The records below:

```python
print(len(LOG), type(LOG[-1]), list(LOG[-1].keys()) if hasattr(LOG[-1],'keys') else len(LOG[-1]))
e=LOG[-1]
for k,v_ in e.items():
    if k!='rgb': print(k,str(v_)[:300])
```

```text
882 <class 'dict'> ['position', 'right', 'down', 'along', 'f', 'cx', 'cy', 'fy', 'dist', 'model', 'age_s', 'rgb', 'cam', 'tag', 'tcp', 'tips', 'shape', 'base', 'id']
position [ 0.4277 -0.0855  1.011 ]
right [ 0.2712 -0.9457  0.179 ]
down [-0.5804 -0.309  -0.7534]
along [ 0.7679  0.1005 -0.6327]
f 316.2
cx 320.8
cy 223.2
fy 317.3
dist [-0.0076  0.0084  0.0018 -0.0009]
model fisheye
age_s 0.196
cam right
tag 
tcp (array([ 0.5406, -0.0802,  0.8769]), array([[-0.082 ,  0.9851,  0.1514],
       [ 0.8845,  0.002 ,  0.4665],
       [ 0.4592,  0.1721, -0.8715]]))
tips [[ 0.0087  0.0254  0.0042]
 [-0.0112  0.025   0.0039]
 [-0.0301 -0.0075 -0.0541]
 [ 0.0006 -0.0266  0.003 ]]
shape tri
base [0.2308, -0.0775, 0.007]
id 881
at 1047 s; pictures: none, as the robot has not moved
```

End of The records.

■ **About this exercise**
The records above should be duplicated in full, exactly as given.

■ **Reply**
```python
print(len(LOG), type(LOG[-1]), list(LOG[-1].keys()) if hasattr(LOG[-1],'keys') else len(LOG[-1]))
e=LOG[-1]
for k,v_ in e.items():
    if k!='rgb': print(k,str(v_)[:300])
```

```text
882 <class 'dict'> ['position', 'right', 'down', 'along', 'f', 'cx', 'cy', 'fy', 'dist', 'model', 'age_s', 'rgb', 'cam', 'tag', 'tcp', 'tips', 'shape', 'base', 'id']
position [ 0.4277 -0.0855  1.011 ]
right [ 0.2712 -0.9457  0.179 ]
down [-0.5804 -0.309  -0.7534]
along [ 0.7679  0.1005 -0.6327]
f 316.2
cx 320.8
cy 223.2
fy 317.3
dist [-0.0076  0.0084  0.0018 -0.0009]
model fisheye
age_s 0.196
cam right
tag 
tcp (array([ 0.5406, -0.0802,  0.8769]), array([[-0.082 ,  0.9851,  0.1514],
       [ 0.8845,  0.002 ,  0.4665],
       [ 0.4592,  0.1721, -0.8715]]))
tips [[ 0.0087  0.0254  0.0042]
 [-0.0112  0.025   0.0039]
 [-0.0301 -0.0075 -0.0541]
 [ 0.0006 -0.0266  0.003 ]]
shape tri
base [0.2308, -0.0775, 0.007]
id 881
at 1047 s; pictures: none, as the robot has not moved
```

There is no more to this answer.